Kakorlantas menegaskan bahwa keberhasilan pengoperasian jalur fungsional ini sangat bergantung pada kepatuhan pengguna jalan terhadap arahan petugas di lapangan. Selain itu, kesiapan sarana dan prasarana penunjang seperti mobil derek, ambulans, dan armada patroli jalan raya akan disiagakan secara penuh selama 24 jam. Dengan adanya sinergi yang kuat antara regulator, operator jalan tol, dan aparat penegak hukum, pemerintah optimis bahwa pelaksanaan angkutan Lebaran tahun 2026 akan mencatatkan performa yang lebih baik dibandingkan tahun-tahun sebelumnya. Fokus pada efisiensi waktu tempuh dan penurunan angka kecelakaan menjadi indikator utama keberhasilan proyeksi ini, yang pada akhirnya akan mendukung kelancaran mobilitas nasional dan pertumbuhan ekonomi regional di sepanjang koridor jalan tol tersebut.
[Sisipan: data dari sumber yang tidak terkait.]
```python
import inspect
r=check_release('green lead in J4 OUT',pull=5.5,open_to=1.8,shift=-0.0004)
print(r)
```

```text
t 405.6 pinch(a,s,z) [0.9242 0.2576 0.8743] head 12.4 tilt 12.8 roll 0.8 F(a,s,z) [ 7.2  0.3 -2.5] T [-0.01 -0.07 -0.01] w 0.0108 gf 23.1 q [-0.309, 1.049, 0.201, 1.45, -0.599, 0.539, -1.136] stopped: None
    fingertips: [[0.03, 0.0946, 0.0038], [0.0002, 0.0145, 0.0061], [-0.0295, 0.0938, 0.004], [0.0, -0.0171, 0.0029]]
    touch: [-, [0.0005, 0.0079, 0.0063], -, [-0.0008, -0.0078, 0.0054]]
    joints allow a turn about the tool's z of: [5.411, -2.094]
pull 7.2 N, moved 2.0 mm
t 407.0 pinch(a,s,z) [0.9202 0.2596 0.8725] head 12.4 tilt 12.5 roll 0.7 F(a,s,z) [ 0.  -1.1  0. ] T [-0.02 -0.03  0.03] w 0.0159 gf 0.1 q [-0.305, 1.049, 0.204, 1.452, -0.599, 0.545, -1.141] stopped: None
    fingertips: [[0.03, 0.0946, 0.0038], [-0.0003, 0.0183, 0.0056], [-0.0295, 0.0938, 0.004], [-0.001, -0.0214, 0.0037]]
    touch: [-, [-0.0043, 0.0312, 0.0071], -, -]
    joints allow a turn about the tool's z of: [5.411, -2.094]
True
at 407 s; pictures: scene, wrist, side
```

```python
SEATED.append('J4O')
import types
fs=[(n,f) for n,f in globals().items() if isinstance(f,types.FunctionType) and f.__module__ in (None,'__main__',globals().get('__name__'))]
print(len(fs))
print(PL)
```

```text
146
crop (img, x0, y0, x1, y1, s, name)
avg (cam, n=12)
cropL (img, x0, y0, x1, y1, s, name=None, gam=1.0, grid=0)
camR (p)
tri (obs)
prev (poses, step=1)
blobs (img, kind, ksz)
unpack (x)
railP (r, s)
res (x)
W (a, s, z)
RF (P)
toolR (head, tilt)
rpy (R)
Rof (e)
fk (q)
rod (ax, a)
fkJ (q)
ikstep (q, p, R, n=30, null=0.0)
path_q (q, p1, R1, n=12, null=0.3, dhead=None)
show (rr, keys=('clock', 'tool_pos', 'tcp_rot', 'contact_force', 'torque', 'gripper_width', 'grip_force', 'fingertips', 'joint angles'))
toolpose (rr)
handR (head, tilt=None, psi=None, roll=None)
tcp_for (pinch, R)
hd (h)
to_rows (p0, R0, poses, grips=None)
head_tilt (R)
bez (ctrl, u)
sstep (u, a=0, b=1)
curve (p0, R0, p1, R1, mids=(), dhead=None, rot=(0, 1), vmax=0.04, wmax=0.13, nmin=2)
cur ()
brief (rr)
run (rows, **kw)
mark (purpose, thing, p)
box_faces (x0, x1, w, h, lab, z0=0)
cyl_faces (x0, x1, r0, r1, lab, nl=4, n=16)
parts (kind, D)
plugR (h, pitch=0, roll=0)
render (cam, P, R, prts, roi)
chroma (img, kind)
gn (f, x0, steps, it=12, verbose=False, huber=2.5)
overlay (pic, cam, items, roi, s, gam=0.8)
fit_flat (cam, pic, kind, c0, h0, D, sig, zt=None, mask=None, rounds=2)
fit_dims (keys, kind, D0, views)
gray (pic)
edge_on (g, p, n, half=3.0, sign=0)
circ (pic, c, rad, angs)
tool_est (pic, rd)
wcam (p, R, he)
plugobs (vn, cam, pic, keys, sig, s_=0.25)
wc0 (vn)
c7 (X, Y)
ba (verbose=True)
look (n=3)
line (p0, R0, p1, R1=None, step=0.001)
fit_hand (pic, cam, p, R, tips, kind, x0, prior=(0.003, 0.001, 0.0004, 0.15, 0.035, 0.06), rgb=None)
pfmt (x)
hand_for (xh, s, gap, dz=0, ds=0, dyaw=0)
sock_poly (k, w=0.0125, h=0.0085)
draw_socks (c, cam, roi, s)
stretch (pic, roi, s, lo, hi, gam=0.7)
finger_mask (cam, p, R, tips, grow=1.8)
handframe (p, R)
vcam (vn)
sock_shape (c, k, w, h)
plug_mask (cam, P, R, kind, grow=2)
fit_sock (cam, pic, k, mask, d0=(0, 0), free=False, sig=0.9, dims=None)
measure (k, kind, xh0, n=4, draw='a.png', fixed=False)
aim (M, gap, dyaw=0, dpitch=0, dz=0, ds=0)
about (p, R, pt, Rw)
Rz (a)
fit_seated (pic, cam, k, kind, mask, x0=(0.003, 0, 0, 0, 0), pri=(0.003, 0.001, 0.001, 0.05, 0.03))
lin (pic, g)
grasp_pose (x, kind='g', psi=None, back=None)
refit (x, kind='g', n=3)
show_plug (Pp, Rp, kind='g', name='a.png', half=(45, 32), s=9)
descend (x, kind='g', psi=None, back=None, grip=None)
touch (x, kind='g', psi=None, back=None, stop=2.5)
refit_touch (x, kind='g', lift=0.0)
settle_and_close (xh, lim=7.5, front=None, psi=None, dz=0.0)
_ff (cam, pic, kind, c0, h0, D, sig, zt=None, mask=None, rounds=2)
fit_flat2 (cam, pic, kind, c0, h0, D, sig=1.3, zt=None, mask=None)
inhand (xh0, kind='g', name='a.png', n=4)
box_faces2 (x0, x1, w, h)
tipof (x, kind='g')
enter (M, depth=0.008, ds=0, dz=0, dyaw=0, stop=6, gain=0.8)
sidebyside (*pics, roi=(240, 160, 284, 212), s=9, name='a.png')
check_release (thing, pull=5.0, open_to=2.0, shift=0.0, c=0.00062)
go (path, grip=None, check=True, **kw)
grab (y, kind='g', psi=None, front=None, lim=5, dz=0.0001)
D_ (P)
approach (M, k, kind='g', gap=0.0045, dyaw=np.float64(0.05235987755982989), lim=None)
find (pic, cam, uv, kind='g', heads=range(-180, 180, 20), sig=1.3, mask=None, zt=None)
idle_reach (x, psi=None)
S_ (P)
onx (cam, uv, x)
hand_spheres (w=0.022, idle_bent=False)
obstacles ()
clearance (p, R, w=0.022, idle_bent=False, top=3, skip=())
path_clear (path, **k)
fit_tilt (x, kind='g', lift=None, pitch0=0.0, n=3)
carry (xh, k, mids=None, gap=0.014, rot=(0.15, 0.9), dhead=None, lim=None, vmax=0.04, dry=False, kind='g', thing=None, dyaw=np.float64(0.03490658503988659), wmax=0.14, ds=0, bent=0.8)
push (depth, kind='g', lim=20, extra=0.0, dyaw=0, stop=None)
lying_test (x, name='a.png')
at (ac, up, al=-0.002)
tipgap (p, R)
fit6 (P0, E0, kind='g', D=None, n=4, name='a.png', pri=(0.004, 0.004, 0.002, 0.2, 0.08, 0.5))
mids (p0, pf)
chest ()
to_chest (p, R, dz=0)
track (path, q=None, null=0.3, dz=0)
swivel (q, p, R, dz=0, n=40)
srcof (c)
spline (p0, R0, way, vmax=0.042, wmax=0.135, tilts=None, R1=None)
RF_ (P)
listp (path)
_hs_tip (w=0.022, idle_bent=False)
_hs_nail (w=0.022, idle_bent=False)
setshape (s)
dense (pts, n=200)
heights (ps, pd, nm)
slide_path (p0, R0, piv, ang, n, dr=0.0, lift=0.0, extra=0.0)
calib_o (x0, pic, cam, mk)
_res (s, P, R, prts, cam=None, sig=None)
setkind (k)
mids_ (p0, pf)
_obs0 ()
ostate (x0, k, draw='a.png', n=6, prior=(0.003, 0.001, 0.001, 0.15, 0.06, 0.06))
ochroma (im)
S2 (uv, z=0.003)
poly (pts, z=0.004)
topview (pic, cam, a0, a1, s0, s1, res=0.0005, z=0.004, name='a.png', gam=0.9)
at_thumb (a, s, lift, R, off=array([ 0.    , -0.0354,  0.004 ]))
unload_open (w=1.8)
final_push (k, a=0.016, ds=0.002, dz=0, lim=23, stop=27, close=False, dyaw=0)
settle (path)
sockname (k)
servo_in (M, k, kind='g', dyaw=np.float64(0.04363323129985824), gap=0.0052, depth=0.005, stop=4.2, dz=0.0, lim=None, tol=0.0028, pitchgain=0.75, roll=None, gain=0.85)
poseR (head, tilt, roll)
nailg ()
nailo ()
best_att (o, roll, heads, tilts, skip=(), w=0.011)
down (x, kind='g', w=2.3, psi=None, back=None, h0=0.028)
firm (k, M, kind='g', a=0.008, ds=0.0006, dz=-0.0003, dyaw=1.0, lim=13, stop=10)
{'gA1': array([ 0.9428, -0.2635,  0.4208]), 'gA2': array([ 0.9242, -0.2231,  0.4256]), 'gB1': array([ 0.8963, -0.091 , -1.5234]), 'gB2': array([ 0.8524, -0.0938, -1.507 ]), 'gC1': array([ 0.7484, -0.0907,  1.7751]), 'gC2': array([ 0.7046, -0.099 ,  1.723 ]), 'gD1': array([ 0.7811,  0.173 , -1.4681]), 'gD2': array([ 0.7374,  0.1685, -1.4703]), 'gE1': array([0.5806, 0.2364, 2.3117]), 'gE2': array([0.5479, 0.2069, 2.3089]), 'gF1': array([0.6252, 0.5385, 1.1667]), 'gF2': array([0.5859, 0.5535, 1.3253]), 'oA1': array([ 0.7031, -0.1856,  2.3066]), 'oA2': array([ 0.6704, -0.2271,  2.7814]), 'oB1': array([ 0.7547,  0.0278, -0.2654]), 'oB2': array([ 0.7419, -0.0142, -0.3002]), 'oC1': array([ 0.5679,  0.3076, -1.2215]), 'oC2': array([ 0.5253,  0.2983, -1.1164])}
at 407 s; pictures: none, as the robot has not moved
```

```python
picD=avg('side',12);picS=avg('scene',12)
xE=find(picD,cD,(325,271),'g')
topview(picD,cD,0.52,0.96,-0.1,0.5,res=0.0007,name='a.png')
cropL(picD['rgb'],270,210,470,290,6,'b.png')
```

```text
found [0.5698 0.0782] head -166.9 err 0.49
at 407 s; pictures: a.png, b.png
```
Secara keseluruhan, progres pembangunan Jalan Tol Yogyakarta-Bawen dan Solo-Yogyakarta ini mencerminkan komitmen berkelanjutan pemerintah dalam memperkuat konektivitas di Pulau Jawa. Dengan tersambungnya ruas-ruas ini, diharapkan distribusi barang dan jasa juga akan semakin lancar, tidak hanya terbatas pada periode Lebaran saja. Optimisme yang disampaikan oleh Kemenhub, Jasa Marga, dan Polri menjadi sinyal positif bagi masyarakat bahwa persiapan mudik 2026 dilakukan dengan perencanaan yang lebih mendalam, berbasis data, dan mengutamakan kesejahteraan serta keselamatan publik di atas segalanya.